Un ejemplo entre otros: el Banco de Santander

Este banco tiene a su disposición muchos políticos y periodistas que contribuyen, estos últimos, a promocionar las políticas públicas realizadas e impuestas por los primeros. Tal banco ha tenido una relación muy  privilegiada con los gobiernos del PSOE, y, como señala Alberto Garzón en su tuit, muy en especial con la vicepresidenta Fernández de la Vega (que llamó a un dirigente de dicho banco para que tranquilizara al Sr. Botín en relación con las investigaciones que se estuvieron realizando, resultado de la venta de productos financieros para evitar el pago de 2.600 millones de euros en impuestos). Tal práctica se había detectado en el curso de otra investigación iniciada tras una querella del empresario especulador Ruiz-Mateos. Pero nunca pasó nada. Su influencia abarca también el mundo universitario, ejerciendo un gran poder en configurar la evolución y promoción del pensamiento económico dominante. La gran mayoría de las revistas “científicas” en el área económica están financiadas por la gran banca en España.

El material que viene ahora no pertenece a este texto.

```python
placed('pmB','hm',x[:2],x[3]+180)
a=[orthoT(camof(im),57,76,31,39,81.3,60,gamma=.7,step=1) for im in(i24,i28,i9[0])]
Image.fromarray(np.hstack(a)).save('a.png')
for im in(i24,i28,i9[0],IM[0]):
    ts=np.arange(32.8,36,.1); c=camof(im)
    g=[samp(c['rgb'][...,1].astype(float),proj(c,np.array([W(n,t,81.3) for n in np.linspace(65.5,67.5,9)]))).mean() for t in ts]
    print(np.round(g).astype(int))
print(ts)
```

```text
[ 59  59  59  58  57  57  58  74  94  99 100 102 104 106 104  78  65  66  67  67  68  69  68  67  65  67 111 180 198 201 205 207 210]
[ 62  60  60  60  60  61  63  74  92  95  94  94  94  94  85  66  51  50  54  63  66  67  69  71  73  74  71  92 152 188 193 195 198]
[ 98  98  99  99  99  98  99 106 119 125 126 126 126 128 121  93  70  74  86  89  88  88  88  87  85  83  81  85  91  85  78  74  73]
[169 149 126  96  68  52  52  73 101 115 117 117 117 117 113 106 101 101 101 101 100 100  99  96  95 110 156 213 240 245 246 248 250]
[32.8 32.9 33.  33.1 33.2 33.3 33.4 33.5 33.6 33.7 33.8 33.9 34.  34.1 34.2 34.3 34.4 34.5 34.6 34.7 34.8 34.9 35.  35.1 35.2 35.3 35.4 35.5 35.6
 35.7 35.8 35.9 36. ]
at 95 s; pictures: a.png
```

Y todos los grandes grupos mediáticos están endeudados. Cuatro grupos de comunicación, que controlan el 94% de la cuota del mercado televisivo (Corporación de Radio y Televisión Española -CRTVE-, Mediaset, Atresmedia y Corporació Catalana de Mitjans Audiovisuals -CCMA-) están endeudados. Un tanto igual ocurre, a su vez, en la radio, en la que cuatro cadenas controlan el 97% de la cuota del mercado radiofónico (la COPE, Onda Cero Rac1 y la Cadena SER), todas ellas endeudadas. Y lo mismo sucede con los cinco principales rotativos (El PaísEl MundoLa VanguardiaABC El Periódico), todos ellos endeudados. De ahí la enorme capacidad de movilización ideológica de la banca, pues cada uno de estos medios es consciente de que necesita a los bancos para su propia supervivencia. Y ahí está el problema. La democracia en nuestro país exige que se rompa este vínculo.